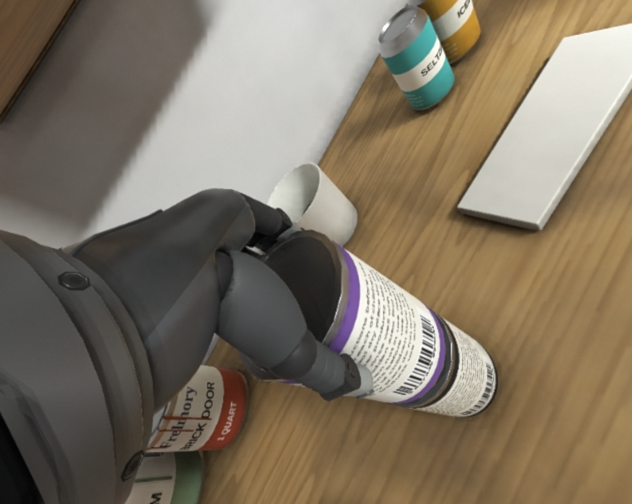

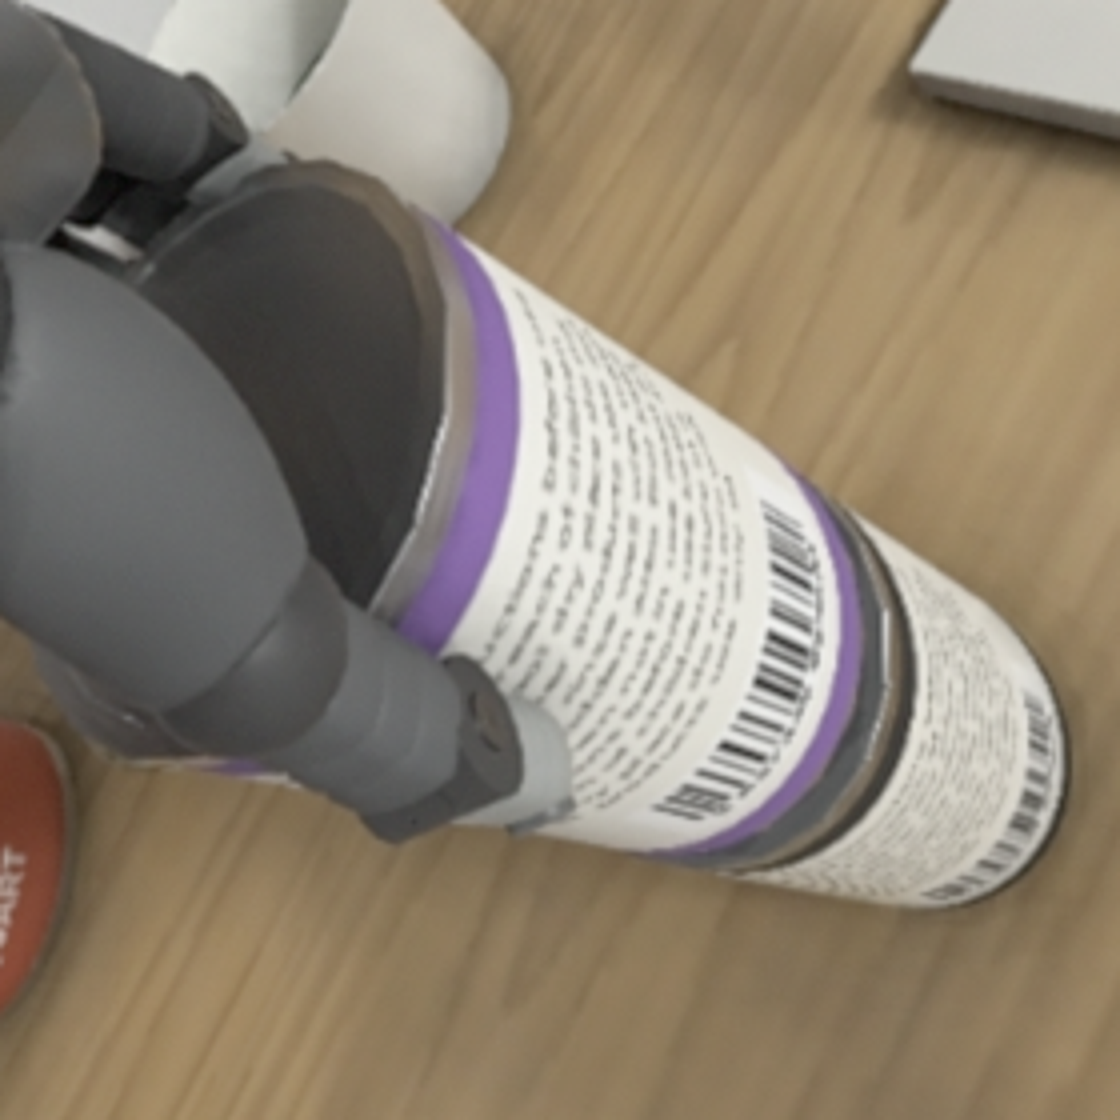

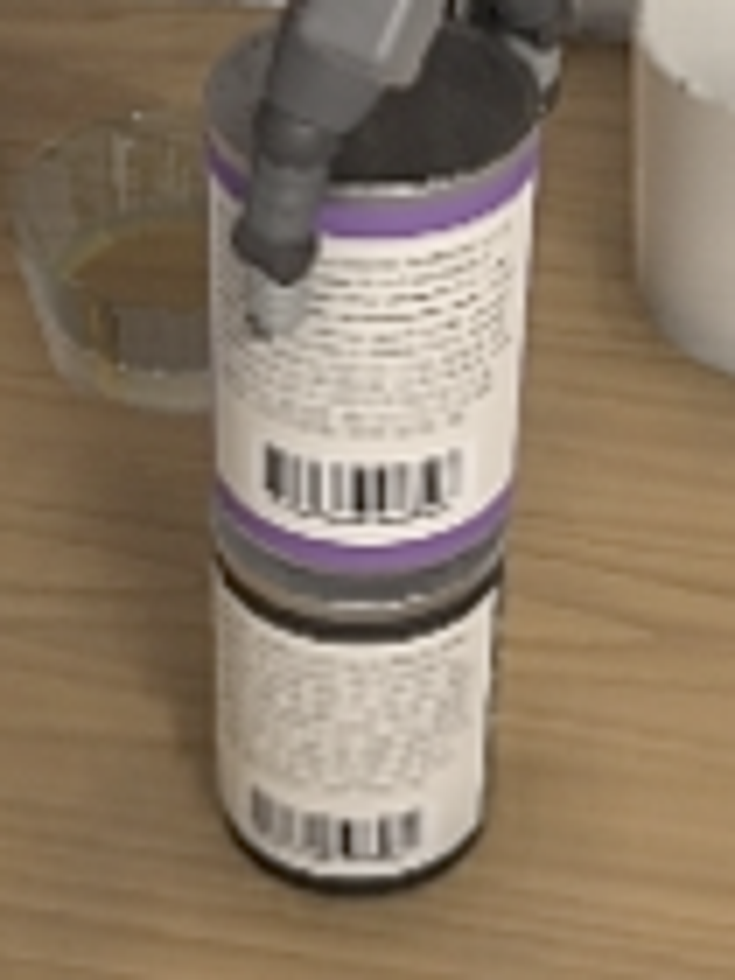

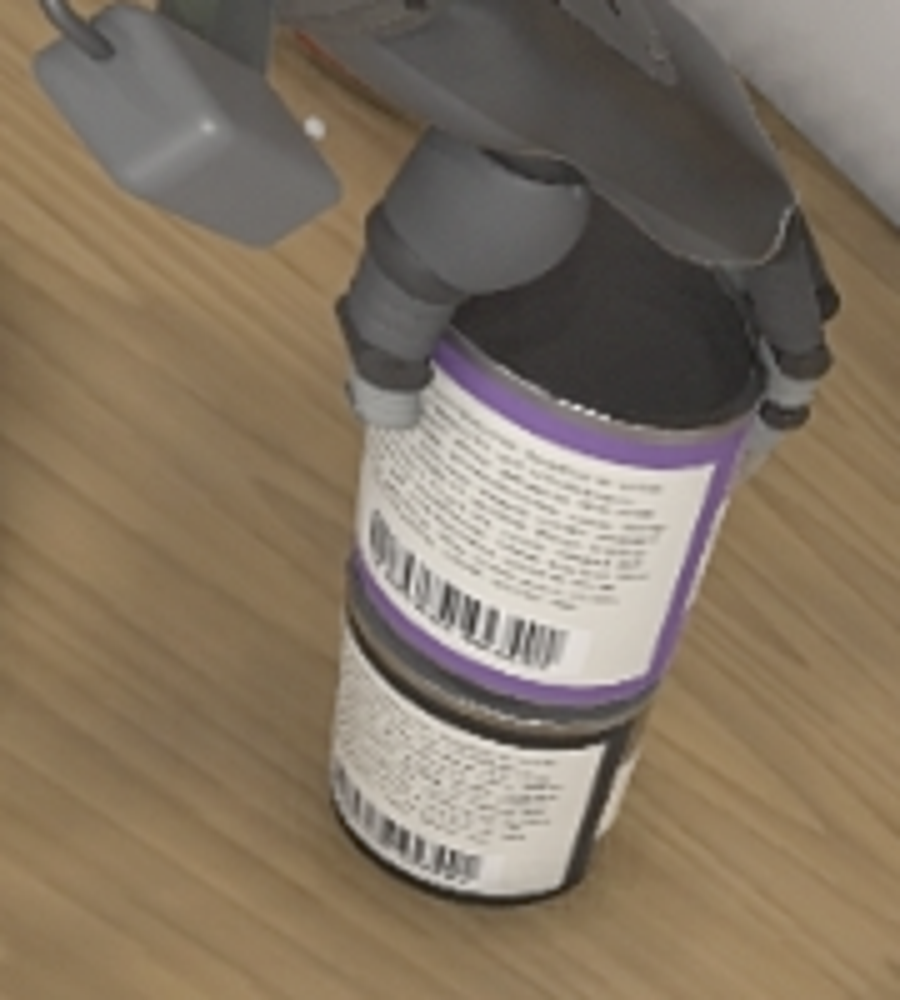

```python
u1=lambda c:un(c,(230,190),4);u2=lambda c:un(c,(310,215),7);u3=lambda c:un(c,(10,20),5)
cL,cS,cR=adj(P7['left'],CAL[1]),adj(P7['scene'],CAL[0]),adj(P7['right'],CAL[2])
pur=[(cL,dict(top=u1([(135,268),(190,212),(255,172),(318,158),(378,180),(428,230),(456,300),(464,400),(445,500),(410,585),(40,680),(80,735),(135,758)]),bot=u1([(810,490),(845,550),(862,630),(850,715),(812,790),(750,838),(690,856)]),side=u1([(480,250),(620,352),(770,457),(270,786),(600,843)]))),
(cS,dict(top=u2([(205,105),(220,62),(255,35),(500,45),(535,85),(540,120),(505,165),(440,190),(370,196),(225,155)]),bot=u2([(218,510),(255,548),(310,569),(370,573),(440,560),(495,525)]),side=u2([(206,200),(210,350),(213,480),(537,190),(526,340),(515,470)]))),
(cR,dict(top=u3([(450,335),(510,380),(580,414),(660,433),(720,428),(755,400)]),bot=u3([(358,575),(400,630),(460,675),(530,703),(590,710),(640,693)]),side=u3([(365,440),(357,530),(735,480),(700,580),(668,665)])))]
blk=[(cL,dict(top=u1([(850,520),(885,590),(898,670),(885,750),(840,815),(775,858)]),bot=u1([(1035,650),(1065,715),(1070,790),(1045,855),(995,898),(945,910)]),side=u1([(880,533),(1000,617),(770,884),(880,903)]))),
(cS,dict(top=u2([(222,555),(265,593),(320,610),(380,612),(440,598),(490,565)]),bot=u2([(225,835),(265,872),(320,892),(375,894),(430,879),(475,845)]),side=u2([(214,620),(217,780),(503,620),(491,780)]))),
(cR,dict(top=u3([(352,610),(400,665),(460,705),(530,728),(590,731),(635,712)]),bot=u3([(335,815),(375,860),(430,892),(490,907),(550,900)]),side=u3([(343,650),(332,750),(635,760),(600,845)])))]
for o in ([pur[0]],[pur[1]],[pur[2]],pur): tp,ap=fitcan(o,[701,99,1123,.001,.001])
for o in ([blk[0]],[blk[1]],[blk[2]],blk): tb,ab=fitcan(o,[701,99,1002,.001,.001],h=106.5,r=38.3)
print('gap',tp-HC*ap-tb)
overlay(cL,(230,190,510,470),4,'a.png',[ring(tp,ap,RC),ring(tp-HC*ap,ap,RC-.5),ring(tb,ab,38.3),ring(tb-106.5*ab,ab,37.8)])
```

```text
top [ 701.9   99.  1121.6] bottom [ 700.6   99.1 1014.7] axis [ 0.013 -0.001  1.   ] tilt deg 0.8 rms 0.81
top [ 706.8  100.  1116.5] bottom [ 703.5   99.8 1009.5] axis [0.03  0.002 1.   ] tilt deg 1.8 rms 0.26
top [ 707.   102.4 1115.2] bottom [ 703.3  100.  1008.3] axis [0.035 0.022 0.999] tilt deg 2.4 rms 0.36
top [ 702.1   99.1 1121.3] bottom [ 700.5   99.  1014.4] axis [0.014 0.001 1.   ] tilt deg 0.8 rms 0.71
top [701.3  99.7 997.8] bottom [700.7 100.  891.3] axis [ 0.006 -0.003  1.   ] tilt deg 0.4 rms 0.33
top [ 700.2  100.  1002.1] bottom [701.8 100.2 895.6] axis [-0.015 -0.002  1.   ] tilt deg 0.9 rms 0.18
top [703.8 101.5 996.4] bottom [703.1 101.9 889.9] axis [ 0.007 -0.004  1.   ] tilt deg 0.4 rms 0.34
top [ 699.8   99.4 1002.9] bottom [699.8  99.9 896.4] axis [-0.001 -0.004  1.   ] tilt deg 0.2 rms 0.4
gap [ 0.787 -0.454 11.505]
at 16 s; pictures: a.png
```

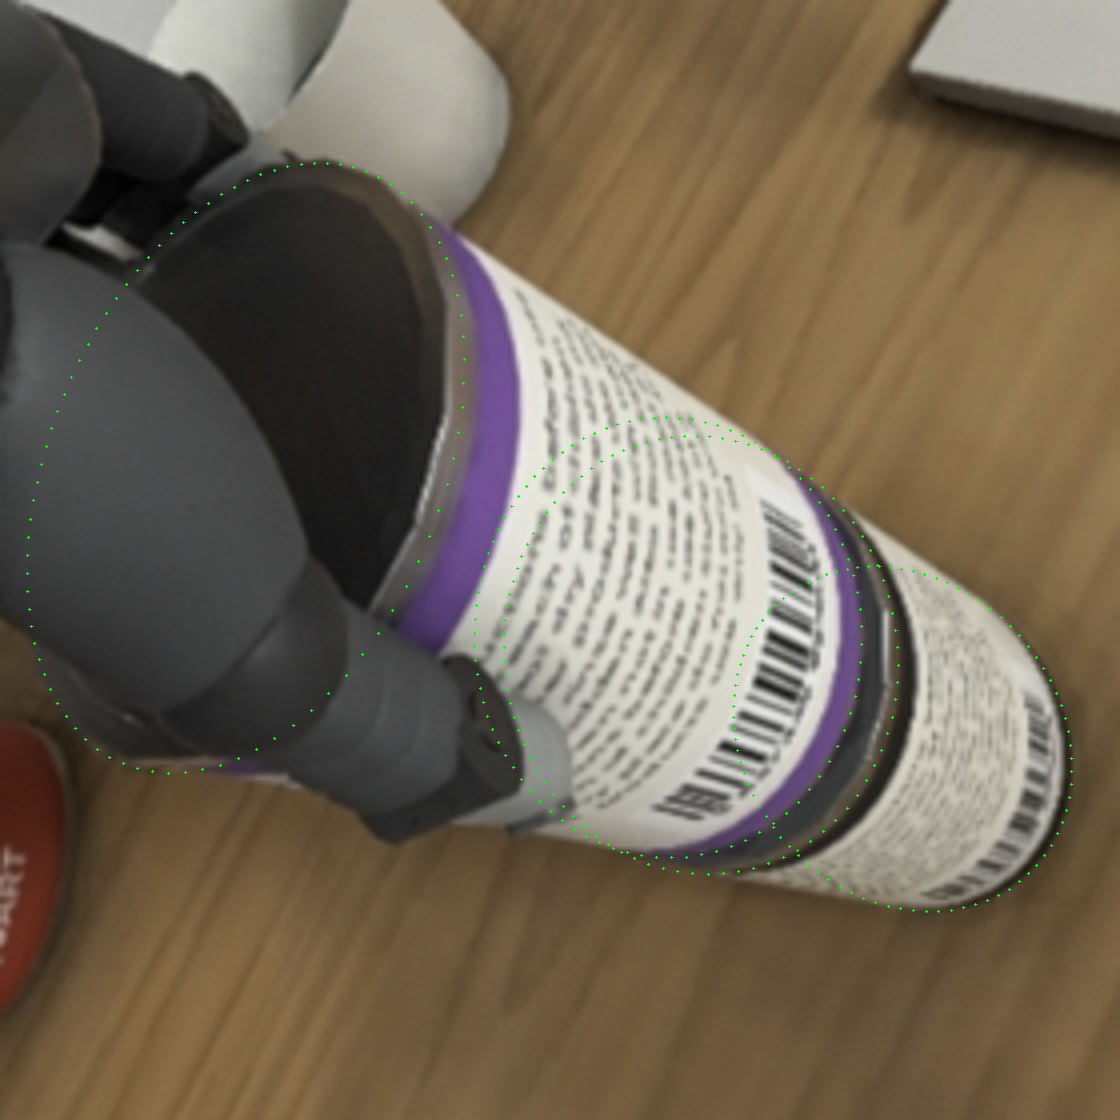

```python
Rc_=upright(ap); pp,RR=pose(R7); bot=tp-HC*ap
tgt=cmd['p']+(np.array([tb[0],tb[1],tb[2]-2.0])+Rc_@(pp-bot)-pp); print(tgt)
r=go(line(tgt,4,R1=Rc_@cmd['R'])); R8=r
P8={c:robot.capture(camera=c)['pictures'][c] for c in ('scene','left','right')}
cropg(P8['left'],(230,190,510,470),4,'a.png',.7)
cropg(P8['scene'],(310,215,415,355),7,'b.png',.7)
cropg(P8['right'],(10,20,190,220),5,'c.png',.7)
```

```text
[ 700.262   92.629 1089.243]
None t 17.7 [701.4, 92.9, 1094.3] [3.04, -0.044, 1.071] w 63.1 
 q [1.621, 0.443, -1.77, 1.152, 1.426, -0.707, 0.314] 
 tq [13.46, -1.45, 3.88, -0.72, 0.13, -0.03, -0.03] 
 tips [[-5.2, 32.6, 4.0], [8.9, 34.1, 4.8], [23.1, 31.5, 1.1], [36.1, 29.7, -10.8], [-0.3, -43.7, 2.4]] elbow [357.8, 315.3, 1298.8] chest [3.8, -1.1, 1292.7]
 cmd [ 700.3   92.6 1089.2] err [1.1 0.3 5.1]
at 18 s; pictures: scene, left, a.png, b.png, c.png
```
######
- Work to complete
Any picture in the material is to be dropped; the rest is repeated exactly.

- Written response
```python
u1=lambda c:un(c,(230,190),4);u2=lambda c:un(c,(310,215),7);u3=lambda c:un(c,(10,20),5)
cL,cS,cR=adj(P7['left'],CAL[1]),adj(P7['scene'],CAL[0]),adj(P7['right'],CAL[2])
pur=[(cL,dict(top=u1([(135,268),(190,212),(255,172),(318,158),(378,180),(428,230),(456,300),(464,400),(445,500),(410,585),(40,680),(80,735),(135,758)]),bot=u1([(810,490),(845,550),(862,630),(850,715),(812,790),(750,838),(690,856)]),side=u1([(480,250),(620,352),(770,457),(270,786),(600,843)]))),
(cS,dict(top=u2([(205,105),(220,62),(255,35),(500,45),(535,85),(540,120),(505,165),(440,190),(370,196),(225,155)]),bot=u2([(218,510),(255,548),(310,569),(370,573),(440,560),(495,525)]),side=u2([(206,200),(210,350),(213,480),(537,190),(526,340),(515,470)]))),
(cR,dict(top=u3([(450,335),(510,380),(580,414),(660,433),(720,428),(755,400)]),bot=u3([(358,575),(400,630),(460,675),(530,703),(590,710),(640,693)]),side=u3([(365,440),(357,530),(735,480),(700,580),(668,665)])))]
blk=[(cL,dict(top=u1([(850,520),(885,590),(898,670),(885,750),(840,815),(775,858)]),bot=u1([(1035,650),(1065,715),(1070,790),(1045,855),(995,898),(945,910)]),side=u1([(880,533),(1000,617),(770,884),(880,903)]))),
(cS,dict(top=u2([(222,555),(265,593),(320,610),(380,612),(440,598),(490,565)]),bot=u2([(225,835),(265,872),(320,892),(375,894),(430,879),(475,845)]),side=u2([(214,620),(217,780),(503,620),(491,780)]))),
(cR,dict(top=u3([(352,610),(400,665),(460,705),(530,728),(590,731),(635,712)]),bot=u3([(335,815),(375,860),(430,892),(490,907),(550,900)]),side=u3([(343,650),(332,750),(635,760),(600,845)])))]
for o in ([pur[0]],[pur[1]],[pur[2]],pur): tp,ap=fitcan(o,[701,99,1123,.001,.001])
for o in ([blk[0]],[blk[1]],[blk[2]],blk): tb,ab=fitcan(o,[701,99,1002,.001,.001],h=106.5,r=38.3)
print('gap',tp-HC*ap-tb)
overlay(cL,(230,190,510,470),4,'a.png',[ring(tp,ap,RC),ring(tp-HC*ap,ap,RC-.5),ring(tb,ab,38.3),ring(tb-106.5*ab,ab,37.8)])
```

```text
top [ 701.9   99.  1121.6] bottom [ 700.6   99.1 1014.7] axis [ 0.013 -0.001  1.   ] tilt deg 0.8 rms 0.81
top [ 706.8  100.  1116.5] bottom [ 703.5   99.8 1009.5] axis [0.03  0.002 1.   ] tilt deg 1.8 rms 0.26
top [ 707.   102.4 1115.2] bottom [ 703.3  100.  1008.3] axis [0.035 0.022 0.999] tilt deg 2.4 rms 0.36
top [ 702.1   99.1 1121.3] bottom [ 700.5   99.  1014.4] axis [0.014 0.001 1.   ] tilt deg 0.8 rms 0.71
top [701.3  99.7 997.8] bottom [700.7 100.  891.3] axis [ 0.006 -0.003  1.   ] tilt deg 0.4 rms 0.33
top [ 700.2  100.  1002.1] bottom [701.8 100.2 895.6] axis [-0.015 -0.002  1.   ] tilt deg 0.9 rms 0.18
top [703.8 101.5 996.4] bottom [703.1 101.9 889.9] axis [ 0.007 -0.004  1.   ] tilt deg 0.4 rms 0.34
top [ 699.8   99.4 1002.9] bottom [699.8  99.9 896.4] axis [-0.001 -0.004  1.   ] tilt deg 0.2 rms 0.4
gap [ 0.787 -0.454 11.505]
at 16 s; pictures: a.png
```


```python
Rc_=upright(ap); pp,RR=pose(R7); bot=tp-HC*ap
tgt=cmd['p']+(np.array([tb[0],tb[1],tb[2]-2.0])+Rc_@(pp-bot)-pp); print(tgt)
r=go(line(tgt,4,R1=Rc_@cmd['R'])); R8=r
P8={c:robot.capture(camera=c)['pictures'][c] for c in ('scene','left','right')}
cropg(P8['left'],(230,190,510,470),4,'a.png',.7)
cropg(P8['scene'],(310,215,415,355),7,'b.png',.7)
cropg(P8['right'],(10,20,190,220),5,'c.png',.7)
```

```text
[ 700.262   92.629 1089.243]
None t 17.7 [701.4, 92.9, 1094.3] [3.04, -0.044, 1.071] w 63.1 
 q [1.621, 0.443, -1.77, 1.152, 1.426, -0.707, 0.314] 
 tq [13.46, -1.45, 3.88, -0.72, 0.13, -0.03, -0.03] 
 tips [[-5.2, 32.6, 4.0], [8.9, 34.1, 4.8], [23.1, 31.5, 1.1], [36.1, 29.7, -10.8], [-0.3, -43.7, 2.4]] elbow [357.8, 315.3, 1298.8] chest [3.8, -1.1, 1292.7]
 cmd [ 700.3   92.6 1089.2] err [1.1 0.3 5.1]
at 18 s; pictures: scene, left, a.png, b.png, c.png
```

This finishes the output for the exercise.